Avec appréhension je me suis mis à lire le nouveau Janus, intitulé Canines et publié aux éditions Xenia ici. En effet je savais que ce nouveau roman était basé sur des faits réels, particulièrement odieux, puisque la victime en est un enfant, qui ne méritait certainement pas le traitement qui lui a été infligé, quelles que soient les fautes vénielles commises par lui et qui ont pu agacer le voisinage.
Même si ce que Janus raconte est à la limite du supportable – il ne nous épargne aucun détail anatomique, même sordide – , il arrive cependant à nous le faire supporter par deux moyens imparables, la beauté du style – « Le talent de l’auteur est remarquable» écrit le préfacier Charles Poncet – et l’humour du narrateur qui ne s’épargne pas lui-même, au vu et au su du lecteur, et ne nous épargne pas les démêlés peu flatteurs qu’il a avec sa femme Babette. Du coup le message passe. Ce qui était l’effet recherché.
Janus semble spécialisé dans le regard irrévérencieux porté sur notre époque et particulièrement sur le système, ou, si vous préférez, l’établissement.
Dans L’évasion de CB il nous montrait avec alacrité que le petit monde de la politique était doté d’une courte vue et dominé surtout par les ambitions personnelles. Il s’agissait d’utiliser le prétexte de l’évasion de C.B., Christoph Blocher, du Conseil fédéral, où ce dernier avait les pieds et poings liés, pour rendre compte des agissements des profiteurs du système qui n'arrivent à s'entendre que contre l'empêcheur de tourner en rond [voir mon article Les deux facettes de "L'évasion de C.B." ].

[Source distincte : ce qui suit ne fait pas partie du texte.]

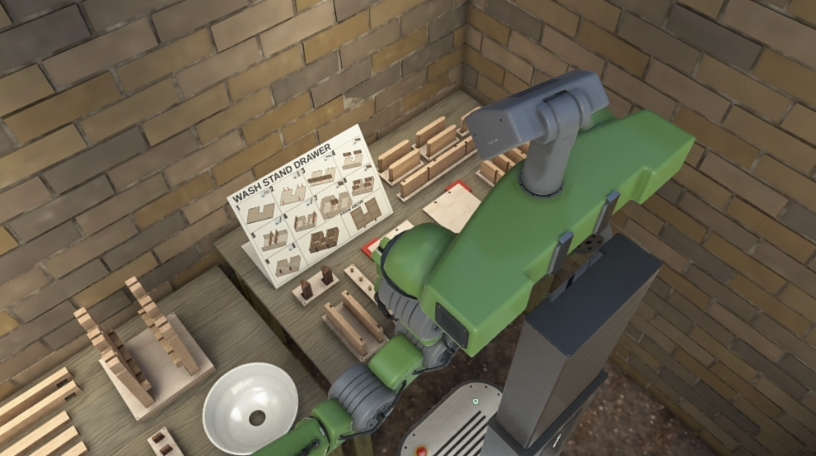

Cette fois-ci il s’en prend à un appareil judiciaire peu soucieux de faire éclater la vérité et de rendre la justice. La défense des intérêts du clan a beaucoup plus d’importance à ses yeux que le sort épouvantable d’un enfant d’immigrés italiens, un peu trop fouineur et chapardeur. Car si la vérité éclatait, si la justice était rendue, les coupables, fils de famille, seraient punis et seraient passibles de payer de lourds dommages à la victime…
Dans un village du Valais un enfant, Gianni Gerardi, est retrouvé à deux pas du chalet de ses parents, à moitié dévêtu, roué de coups, étendu dans la neige, en hypothermie, au soir d’une journée de février 2002. Que lui est-il arrivé ? Janus reconstitue peu à peu les pièces du puzzle en déléguant la voix du narrateur à un détective privé, engagé par les parents, insatisfaits de l’enquête officielle, menée, semble-t-il, en dépit du bon sens et sans précautions.
Petit à petit l’enquête parallèle du détective privé met à jour la vérité. Le coupable n’est pas le chien Groggy désigné coupable, contre toute vraisemblance, par l’enquête officielle, qui a été littéralement bâclée. Il ne s’agit pas non plus d’un crime sexuel commis par un pédophile adulte, vite innocenté. Les coupables sont… des enfants, à peine plus âgés que la victime, qui auraient voulu donner une leçon à cet enfant de sept ans, un peu chenapan et maraudeur.
Malgré des demandes réitérées de l’avocat de la famille, Sardine-à-l’huile, et du détective privé, la réouverture de l’enquête n’aura pas lieu. Peu importe que cet enfant soit aujourd’hui tétraplégique et aveugle à la suite de ce crime. Seule une enquête officielle permettrait pourtant de confirmer les conclusions auxquelles a abouti le détective privé. Sans cette réouverture la vérité n’éclatera pas et il ne sera pas rendu justice à un enfant et à sa famille. Canines est bien un antipolar…puisque le mot de la fin reste suspendu.
Au-delà du roman il y a les faits réels. En effet les faits rapportés par Janus, et qui le taraudent, se sont vraiment produits à Veysonnaz, le 7 février 2002. Gianni Gerardi s’appelle en réalité Luca Mongelli, le "rital congelé" pour le juge de l'époque... Son frère, Dino dans le roman, s’appelle Marco dans la vraie vie. Le chien Groggy en fait s’appelait Rocky (on l’a euthanasié comme pour faire disparaître la preuve qu’il était inoffensif). L’avocat de la famille Mongelli est Me Fanti et le détective privé, très romancé pour les besoins du récit, Fred Reichenbach.